Nadine nickte traurig. Sie musste jetzt wohl in den sauren Apfel beißen.
“Und wie … wie lange muss ich den Außenbogen tragen?“ wollte sie nun wissen.
“Hmm, dass hängt davon ab wie regelmäßig du in trägst.“
“Nein, ich meine… muss ich ihn den ganzen Tag tragen oder nur einige Stunden?“ fragte Nadine besorgt.

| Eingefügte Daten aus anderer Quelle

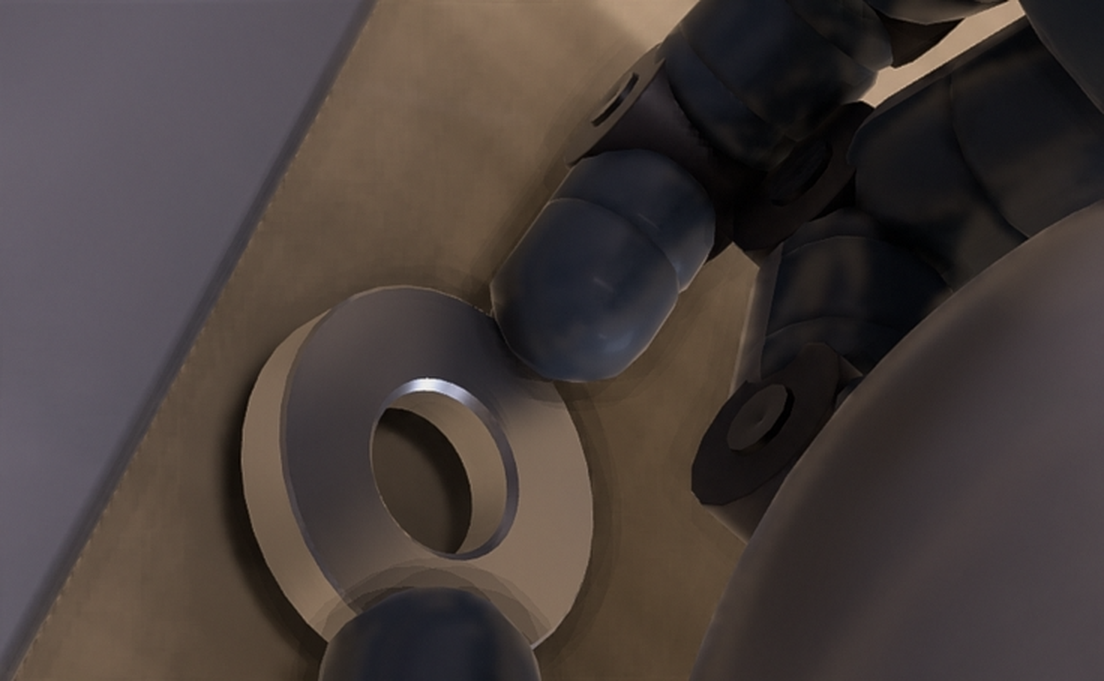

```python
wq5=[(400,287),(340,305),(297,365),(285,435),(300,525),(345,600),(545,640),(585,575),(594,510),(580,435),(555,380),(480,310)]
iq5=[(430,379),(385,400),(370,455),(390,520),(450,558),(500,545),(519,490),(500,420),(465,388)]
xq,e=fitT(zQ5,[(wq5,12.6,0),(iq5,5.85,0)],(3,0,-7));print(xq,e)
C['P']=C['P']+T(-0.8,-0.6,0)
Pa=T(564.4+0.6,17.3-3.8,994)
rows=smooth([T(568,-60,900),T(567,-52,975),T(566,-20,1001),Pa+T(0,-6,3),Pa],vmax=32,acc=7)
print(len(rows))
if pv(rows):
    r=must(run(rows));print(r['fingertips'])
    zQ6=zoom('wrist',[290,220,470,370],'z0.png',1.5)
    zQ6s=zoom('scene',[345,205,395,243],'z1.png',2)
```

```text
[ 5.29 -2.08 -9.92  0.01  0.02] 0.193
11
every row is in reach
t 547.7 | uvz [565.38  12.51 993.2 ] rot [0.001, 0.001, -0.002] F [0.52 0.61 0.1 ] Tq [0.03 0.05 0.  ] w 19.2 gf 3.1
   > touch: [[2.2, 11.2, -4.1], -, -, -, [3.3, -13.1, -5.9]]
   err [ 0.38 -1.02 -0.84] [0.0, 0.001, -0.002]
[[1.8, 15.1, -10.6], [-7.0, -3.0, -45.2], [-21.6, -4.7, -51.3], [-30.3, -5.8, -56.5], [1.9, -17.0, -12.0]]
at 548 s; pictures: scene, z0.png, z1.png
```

“16 Stunden solltest du ihn schon tragen. Du brauchst ihn wirklich nicht zur Schule einsetzten. Zumindest vorerst nicht. Am besten trägst du ihn nachts und eben nachmittags. Beim Hausaufgaben machen, fernsehen… Aber jetzt versuch ihn zunächst einmal selbst einzusetzen!“
Nadine nahm den Gesichtsbogen und führte die beiden Stifte in die Röhrchen an ihren Backenzähnen ein. Petra reichte ihrer Patientin ein blaues Nackenband an dem sie ihre Außenspange einhakte. Fertig! Nadine betrachtete sich eingängig im Spiegel. Oh Gott! Das durfte doch nicht war sein. Der Außenbogen teilt ihr Gesicht regelrecht in zwei Hälften! Er war doch ziemlich auffällig! So sollte sie jetzt den Großteil eines Tages verbringen? Unmöglich, dachte Nadine.

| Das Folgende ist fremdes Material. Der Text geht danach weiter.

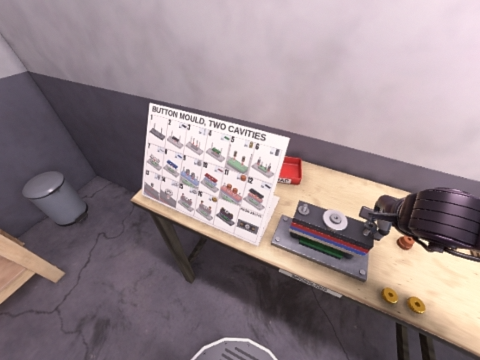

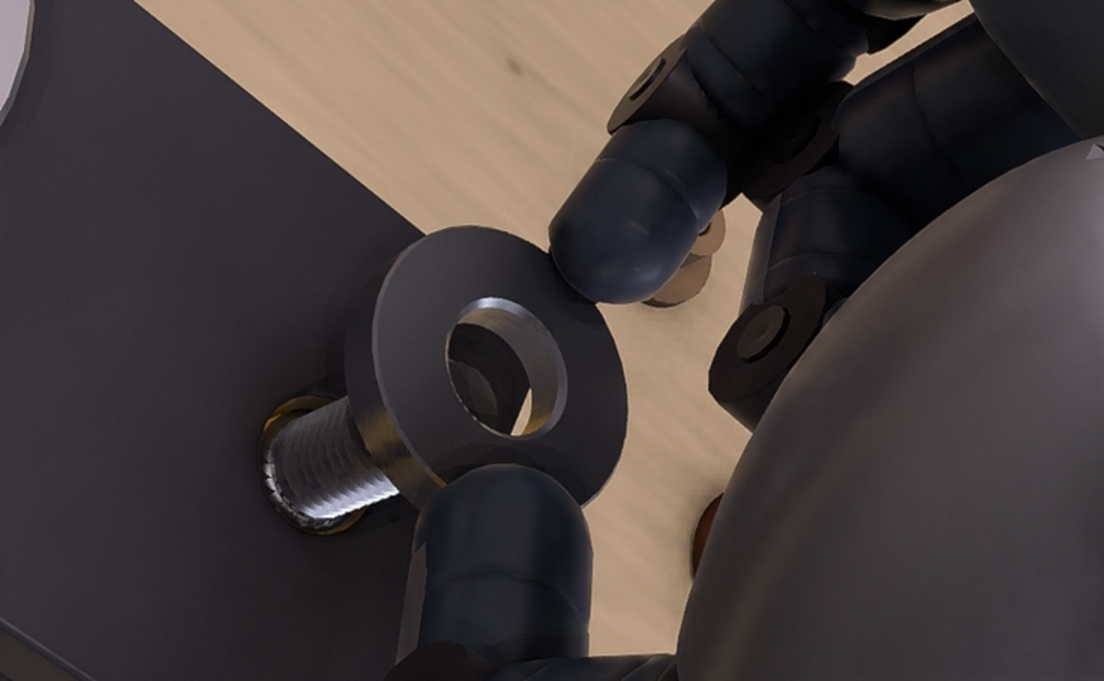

“Du solltest deine Haare offen tragen. Dein Außenbogen fällt dann weniger auf“, schlug ihr Petra vor.
Nadine entfernte ihr Haarband und ließ ihre langen Haare über die Schultern fallen. Jetzt sah sie doch ein wenig besser aus. Die Haare verdeckten doch ein wenig von dem hässlichen Außengestell.
“Danke! Sie haben recht. Das ist echt besser.“
Nadines Stimme klang komisch. Es war ein seltsames Gefühl für sie, ein Metallteil zwischen ihren Lippen zu tragen und das Sprechen viel ihr gar nicht mal so leicht.
Petra nickte.
“Ich weiß. Alles ich meinen Außenbogen hatte, hab’ ich meine Haare auch immer offen getragen.

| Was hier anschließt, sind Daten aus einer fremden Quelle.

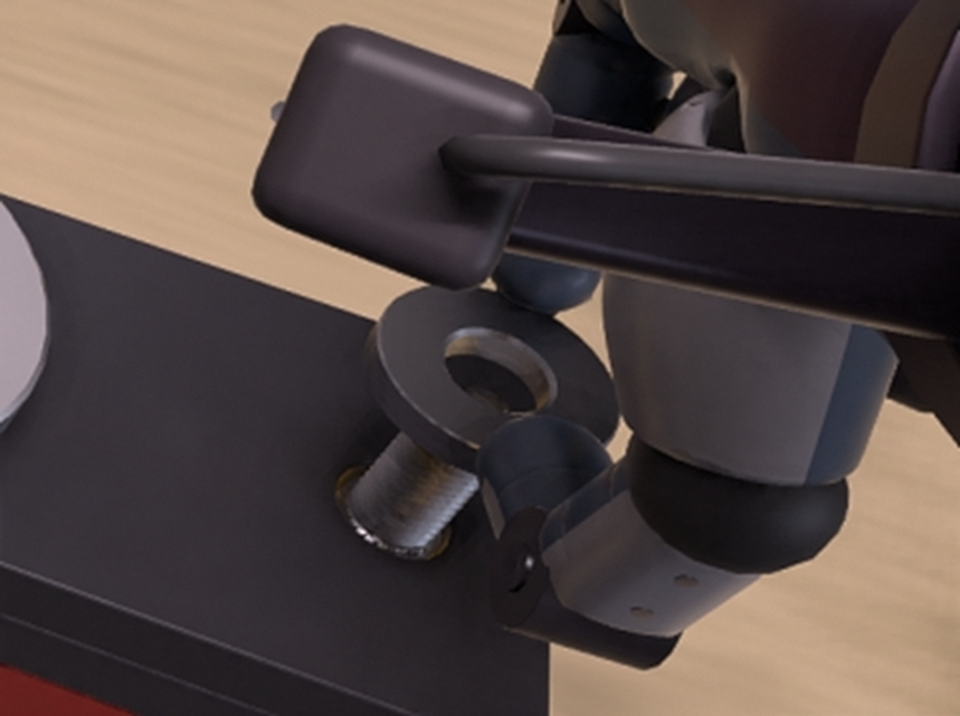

“Sie haben auch einen gehabt?“ fragte Nadine überrascht. Sie konnte es kaum glauben. Sie versuchte sich die Zahnarzthelferin mit Headgear vorzustellen. Es gelang Nadine nicht so recht. Dennoch weckte es einen Hauch von Schadenfreude in ihr. Es amüsierte sie ein wenig. Petra im Headgear!
Petra nickte abermals.
“Ja. Das ist es fünf Jahre her. Ich hab’ meine Außenspange mehr als ein Jahr getragen. Ich hab’s auch überstanden. Bei dir wird’s nicht anders sein. Ich bin ja sogar damit zur Schule.“
Nadine stutzte.
“Zur Schule?“ fragte sie ungläubig. “Warum denn das? Waren Ihre Zähne denn ein so schwerer Fall?“
Petra lachte. “Das nicht, aber ich hab’ meine Außenspange zuerst kaum getragen. Mein Vater hat dann darauf bestanden, dass ich sie in der Schule aufsetze. Schlimme Sache, wenn der eigene Dad Kieferorthopäde ist.“
“Wie haben da deine Klassenkameraden reagiert? Haben die nicht über dich abgelacht?“
“Naja, am Anfang kamen schon ein paar blöde Bemerkungen.“ Petra zuckte die Achseln.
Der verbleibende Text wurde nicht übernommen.